11  I am in complete agreement with the view expressed by Dawson J. In my opinion, Baker does not require a removal officer to undertake a substantive review of the children's best interests, including the fact that the children are Canadian. This is clearly within the mandate of an H&C officer. To "read in" such a mandate at the removals stage would, in effect, result in a "pre H&C" application, which in my opinion, is not what the law requires. Section 48 of the Immigration Act provides the following: "Subject to sections 49 and 50, a removal order shall be executed as soon as reasonably practicable." Sections 49 and 50 deal with statutory stays of execution in certain defined circumstances; for instance, where an applicant has filed an appeal which has yet to be heard and disposed of, or where there are other proceedings.

 

 

[19]           Although the H & C application in Simoes related to children, the case stands for the principle that an enforcement officer is not required to address the merits of an H & C application when assessing a request to defer removal.

 

[20]           In the present case, the personal circumstances of the Applicants invite sympathy.
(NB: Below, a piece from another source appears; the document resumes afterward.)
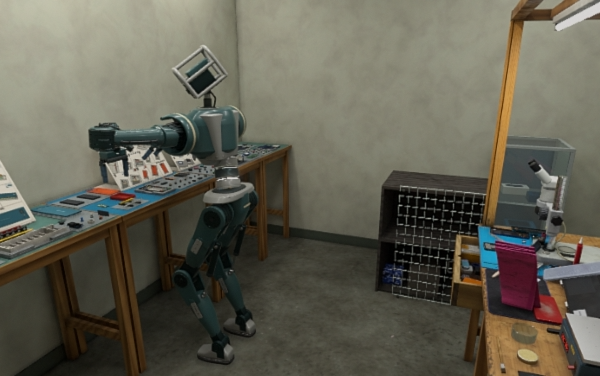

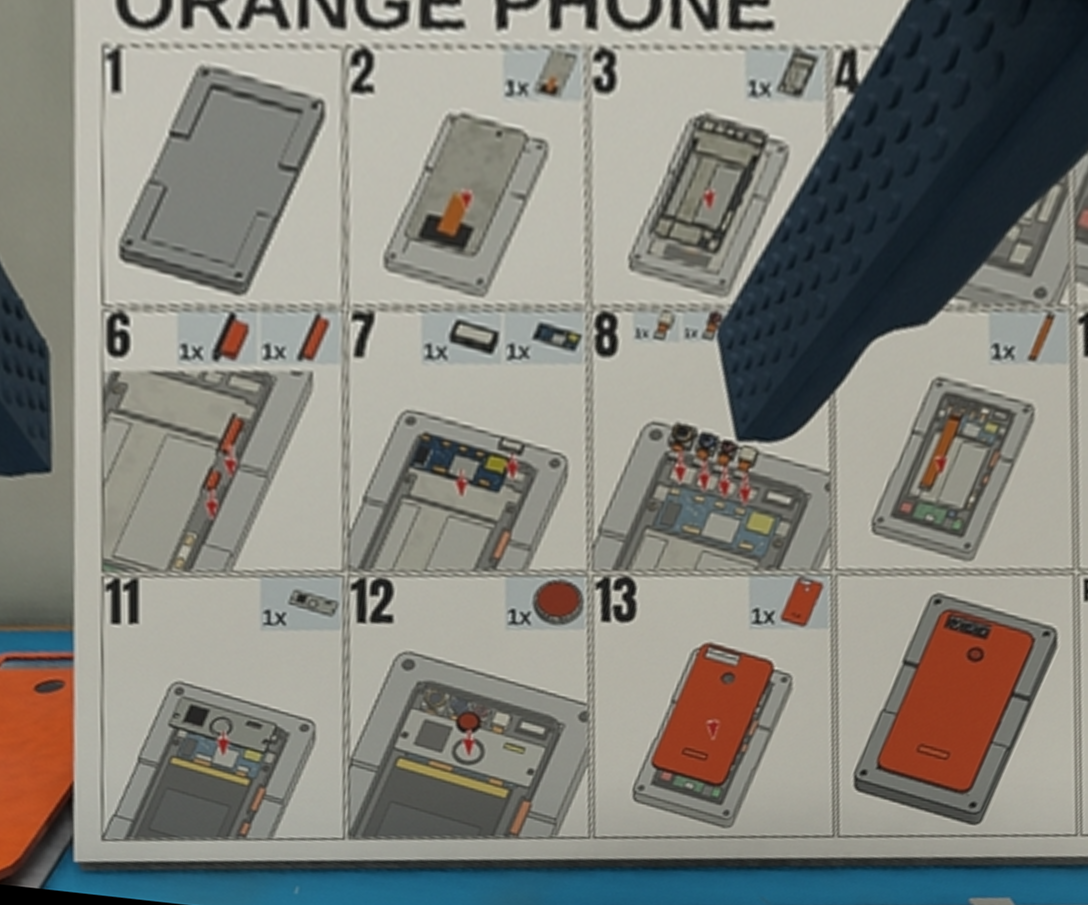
However, on the basis of the evidence submitted to the Enforcement Officer, together with the written submissions presented to him on behalf of the Applicants, I am not persuaded that he committed a reviewable error. I am not satisfied that he ignored or misunderstood the evidence that was presented to him. The Enforcement Officer was not required to conduct a preliminary or “mini” H & C assessment. It is not the Court’s role to do so either.

 

[21]           In the result, this application for judicial review is dismissed. There is no question for certification arising.

 


JUDGMENT

 

THIS COURT ORDERS AND ADJUDGES that the application for judicial review is dismissed, no question for certification arising.

 

 

“E. Heneghan”

Judge


FEDERAL COURT

 

SOLICITORS OF RECORD

 

 

DOCKET:                                          IMM-3616-08

 

STYLE OF CAUSE:                          SORJNARAINE CHETARU, GUNAWATTIE CHETARU v.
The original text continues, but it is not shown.